Autor: Krzysztof Halasa (khc_at_intrepid.pm.waw.pl)
Data: Sun 05 Apr 1998 - 04:21:21 MET DST
"Jarek Ozimek" <jozimek_at_gnet.pl> writes:
> Nie ma jednak jak stacjonarny, osobny router. PC czasem trzeba zrebootowac,
> moze pasc dysk, moze trzeba dodac RAM lub doinstalowac troche rzeczy, a moze
> ktos sie wlamie lub jakis luser uruchomi glupi proces i rozlozy maszyne...

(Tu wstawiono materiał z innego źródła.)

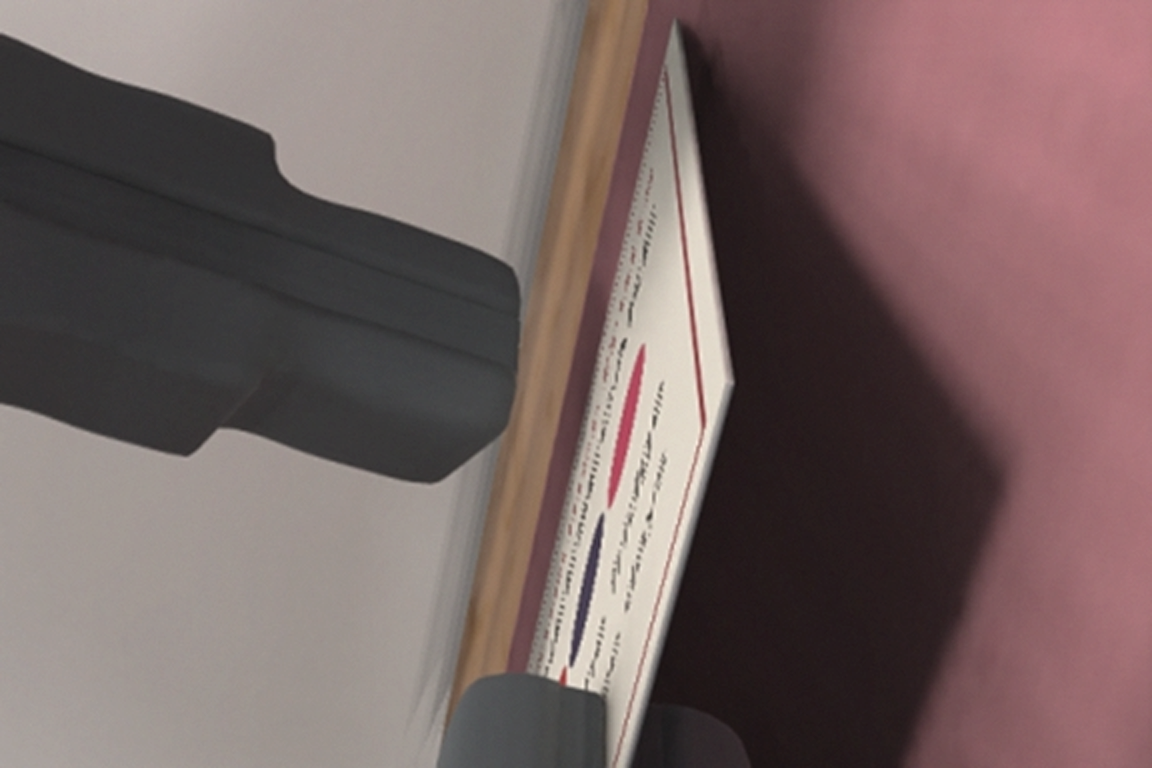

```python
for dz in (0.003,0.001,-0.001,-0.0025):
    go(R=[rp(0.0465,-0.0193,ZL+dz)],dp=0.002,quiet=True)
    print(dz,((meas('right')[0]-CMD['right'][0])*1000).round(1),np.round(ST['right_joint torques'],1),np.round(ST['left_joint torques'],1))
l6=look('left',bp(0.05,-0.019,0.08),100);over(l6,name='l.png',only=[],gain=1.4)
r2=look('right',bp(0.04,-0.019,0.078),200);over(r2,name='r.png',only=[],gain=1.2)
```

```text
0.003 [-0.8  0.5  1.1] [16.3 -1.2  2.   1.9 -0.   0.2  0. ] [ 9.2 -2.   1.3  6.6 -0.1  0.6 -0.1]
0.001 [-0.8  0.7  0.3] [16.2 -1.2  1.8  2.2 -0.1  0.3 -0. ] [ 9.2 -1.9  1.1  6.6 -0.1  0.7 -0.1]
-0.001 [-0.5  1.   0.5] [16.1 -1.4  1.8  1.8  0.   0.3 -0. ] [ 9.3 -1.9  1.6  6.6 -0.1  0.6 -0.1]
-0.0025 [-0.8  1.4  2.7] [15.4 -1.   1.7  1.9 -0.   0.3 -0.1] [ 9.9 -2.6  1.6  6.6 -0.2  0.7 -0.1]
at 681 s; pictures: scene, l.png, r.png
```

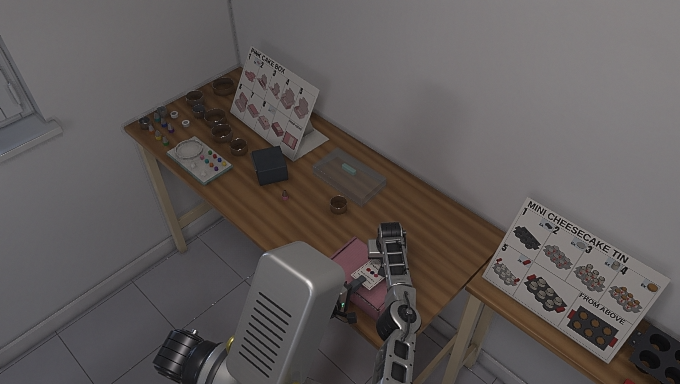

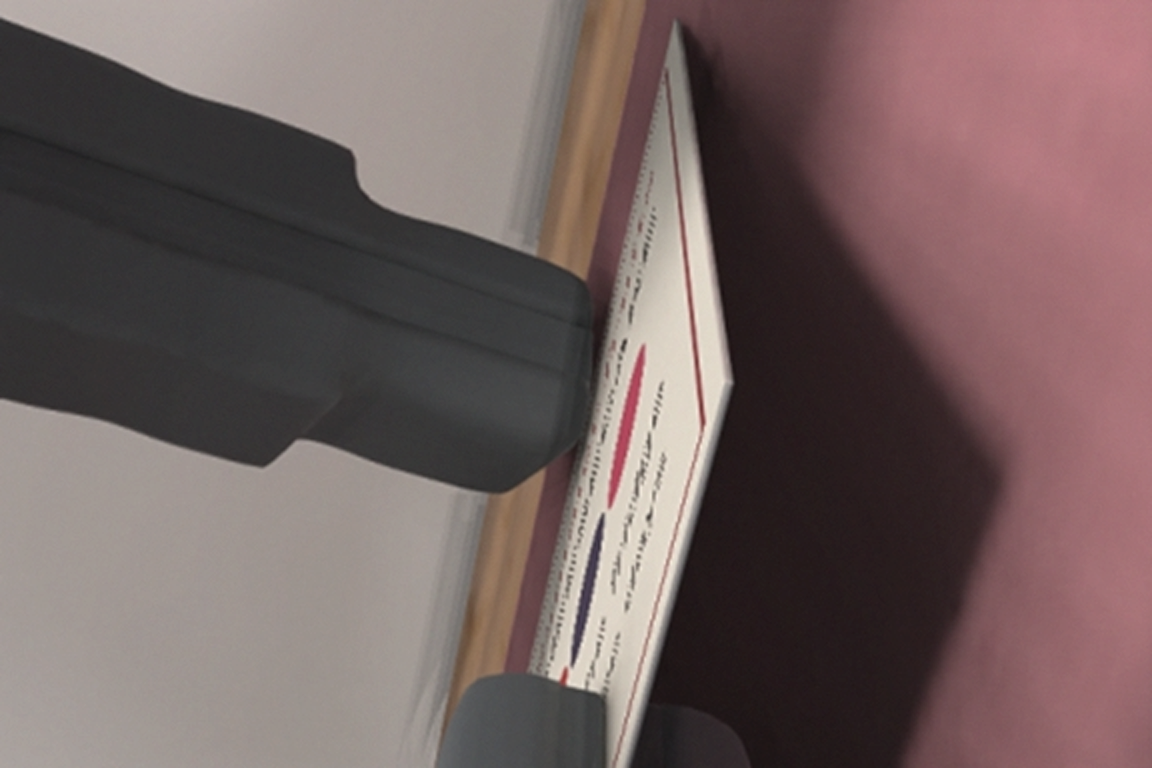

> Wtedy nie uzyskasz 99.9% up-time.
Uzyskasz. PC nie trzeba rebootowac (chociaz mozna, nastepuje wtedy ciekawe
zjawisko wsrod userow). Zaden dysk nie padnie, bo go tam nie ma. RAMu
jest tyle ile trzeba, i w zasadzie to sie to specjalnie nie rozni od
routera specjalizowanego. A na maszyne, ktora w ogole nie slucha na zadnym
porcie TCP, to raczej trudno sie wlamac (dobrze, ze w ogole jakis shell
jest). Z drugiej strony wlamanie na np. Cisco wcale nie jest takie
niemozliwe.
O userach na routerze to w ogole nie mysl.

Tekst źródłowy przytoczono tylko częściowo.